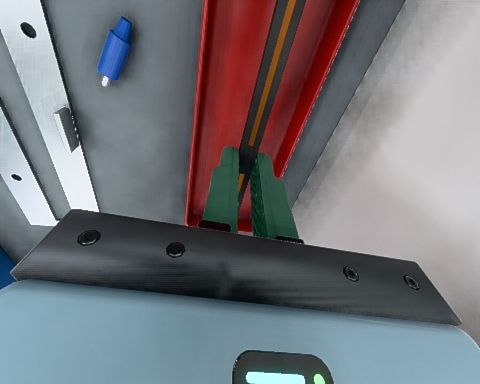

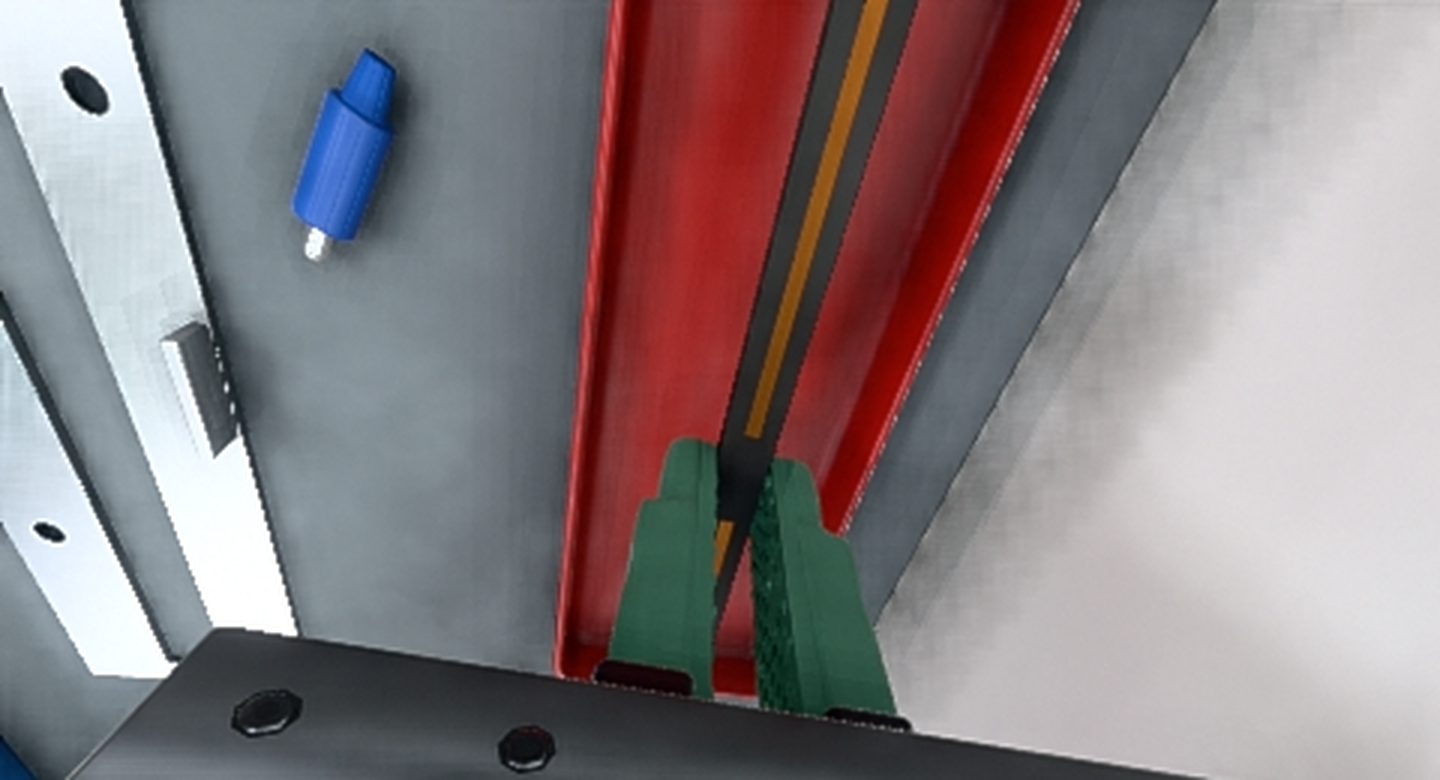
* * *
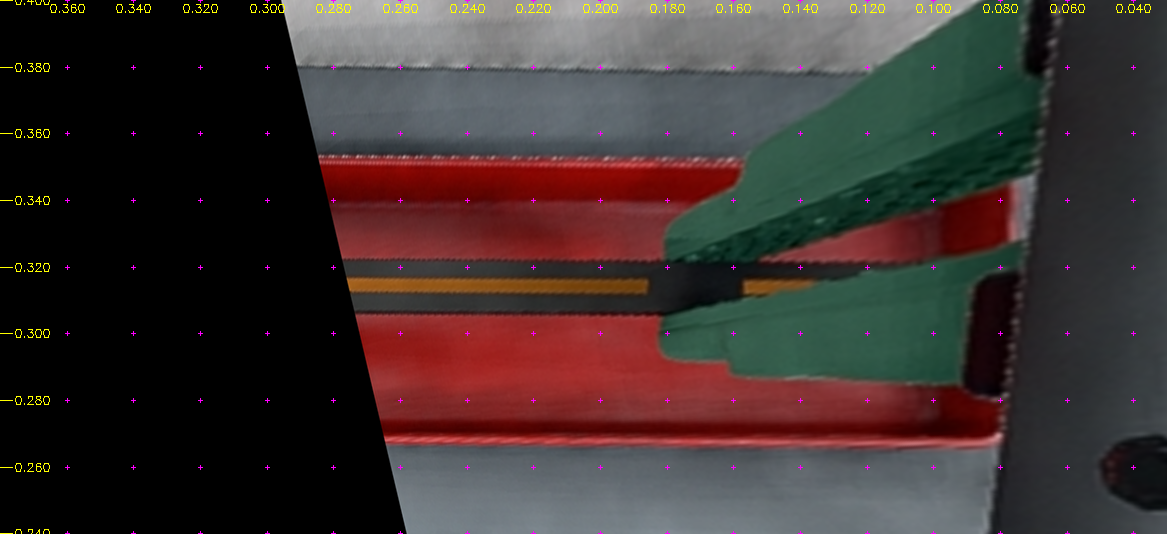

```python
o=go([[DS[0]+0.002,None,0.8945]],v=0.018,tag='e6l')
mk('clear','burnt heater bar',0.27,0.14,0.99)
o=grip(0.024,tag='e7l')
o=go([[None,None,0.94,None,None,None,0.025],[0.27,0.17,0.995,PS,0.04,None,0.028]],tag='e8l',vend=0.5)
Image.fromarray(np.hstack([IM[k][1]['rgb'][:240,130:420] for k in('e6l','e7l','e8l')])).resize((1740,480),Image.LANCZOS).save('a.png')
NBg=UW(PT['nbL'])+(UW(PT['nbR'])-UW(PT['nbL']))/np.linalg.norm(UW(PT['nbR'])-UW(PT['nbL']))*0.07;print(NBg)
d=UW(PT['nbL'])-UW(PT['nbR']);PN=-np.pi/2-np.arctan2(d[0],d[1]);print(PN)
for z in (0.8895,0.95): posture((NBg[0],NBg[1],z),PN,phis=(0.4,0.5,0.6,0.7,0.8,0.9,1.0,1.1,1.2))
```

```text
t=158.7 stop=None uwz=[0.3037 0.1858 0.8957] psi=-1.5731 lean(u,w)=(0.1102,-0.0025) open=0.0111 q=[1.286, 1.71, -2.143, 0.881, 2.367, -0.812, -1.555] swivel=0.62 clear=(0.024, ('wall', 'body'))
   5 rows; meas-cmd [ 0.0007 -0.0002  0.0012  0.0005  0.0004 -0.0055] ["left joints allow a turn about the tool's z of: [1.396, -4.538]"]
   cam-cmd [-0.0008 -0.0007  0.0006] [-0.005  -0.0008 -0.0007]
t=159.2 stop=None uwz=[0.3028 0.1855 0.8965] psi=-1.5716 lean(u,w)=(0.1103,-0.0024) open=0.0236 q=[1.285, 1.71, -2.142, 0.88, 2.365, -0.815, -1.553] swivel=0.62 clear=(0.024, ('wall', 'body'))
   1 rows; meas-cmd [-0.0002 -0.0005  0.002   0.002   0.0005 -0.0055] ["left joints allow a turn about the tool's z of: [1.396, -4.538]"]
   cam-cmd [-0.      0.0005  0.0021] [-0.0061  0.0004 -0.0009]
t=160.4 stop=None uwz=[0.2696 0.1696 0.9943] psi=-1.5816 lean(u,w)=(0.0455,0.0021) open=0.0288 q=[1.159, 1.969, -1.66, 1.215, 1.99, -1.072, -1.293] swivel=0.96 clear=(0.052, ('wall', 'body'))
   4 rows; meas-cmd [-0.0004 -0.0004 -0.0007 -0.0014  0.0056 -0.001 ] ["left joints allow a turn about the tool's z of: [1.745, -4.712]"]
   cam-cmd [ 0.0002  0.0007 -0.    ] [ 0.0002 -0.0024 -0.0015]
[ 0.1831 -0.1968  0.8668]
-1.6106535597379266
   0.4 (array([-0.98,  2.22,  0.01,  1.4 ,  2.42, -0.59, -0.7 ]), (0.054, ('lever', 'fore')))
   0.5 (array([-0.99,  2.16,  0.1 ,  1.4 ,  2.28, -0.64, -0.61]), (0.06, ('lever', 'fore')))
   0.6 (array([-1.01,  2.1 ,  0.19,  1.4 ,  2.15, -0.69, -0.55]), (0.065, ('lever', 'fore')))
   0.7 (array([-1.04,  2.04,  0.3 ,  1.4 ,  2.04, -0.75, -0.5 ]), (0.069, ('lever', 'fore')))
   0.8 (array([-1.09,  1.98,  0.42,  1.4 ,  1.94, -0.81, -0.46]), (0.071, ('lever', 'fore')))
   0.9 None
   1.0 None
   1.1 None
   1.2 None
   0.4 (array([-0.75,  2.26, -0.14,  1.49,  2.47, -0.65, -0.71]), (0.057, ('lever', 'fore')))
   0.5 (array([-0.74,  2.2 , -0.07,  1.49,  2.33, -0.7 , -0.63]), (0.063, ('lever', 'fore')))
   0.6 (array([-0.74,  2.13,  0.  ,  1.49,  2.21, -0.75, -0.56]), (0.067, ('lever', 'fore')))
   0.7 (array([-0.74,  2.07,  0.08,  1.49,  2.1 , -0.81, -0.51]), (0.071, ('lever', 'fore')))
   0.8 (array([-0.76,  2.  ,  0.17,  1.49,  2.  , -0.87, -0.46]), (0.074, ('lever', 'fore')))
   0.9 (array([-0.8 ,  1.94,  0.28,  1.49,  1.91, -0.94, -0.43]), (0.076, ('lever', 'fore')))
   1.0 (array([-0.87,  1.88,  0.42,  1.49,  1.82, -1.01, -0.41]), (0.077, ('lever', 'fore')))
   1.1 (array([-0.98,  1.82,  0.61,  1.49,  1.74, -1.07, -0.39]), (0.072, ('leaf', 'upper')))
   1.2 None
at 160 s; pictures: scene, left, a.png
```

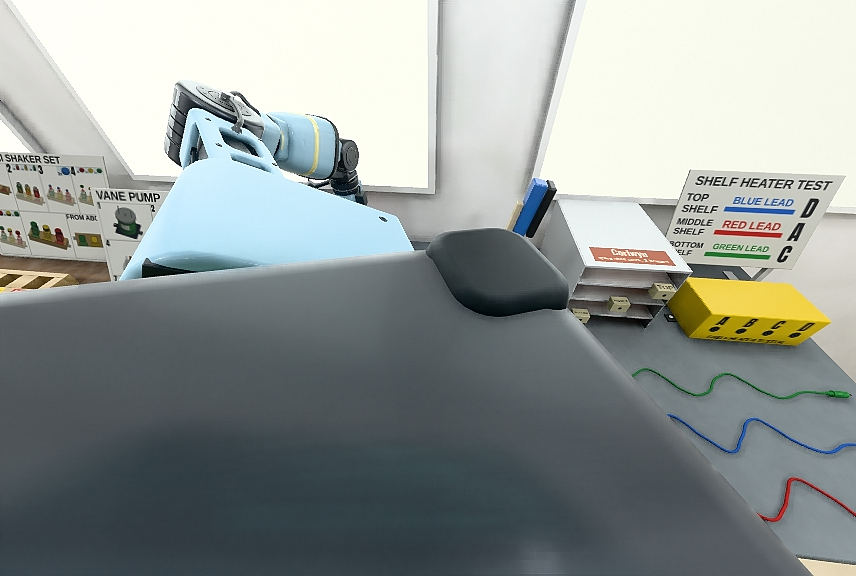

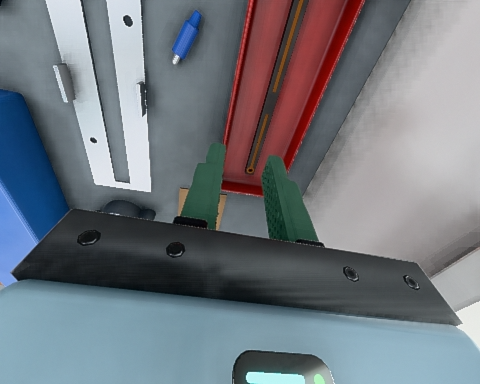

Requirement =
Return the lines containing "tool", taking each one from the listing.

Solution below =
   5 rows; meas-cmd [ 0.0007 -0.0002  0.0012  0.0005  0.0004 -0.0055] ["left joints allow a turn about the tool's z of: [1.396, -4.538]"]
   1 rows; meas-cmd [-0.0002 -0.0005  0.002   0.002   0.0005 -0.0055] ["left joints allow a turn about the tool's z of: [1.396, -4.538]"]
   4 rows; meas-cmd [-0.0004 -0.0004 -0.0007 -0.0014  0.0056 -0.001 ] ["left joints allow a turn about the tool's z of: [1.745, -4.712]"]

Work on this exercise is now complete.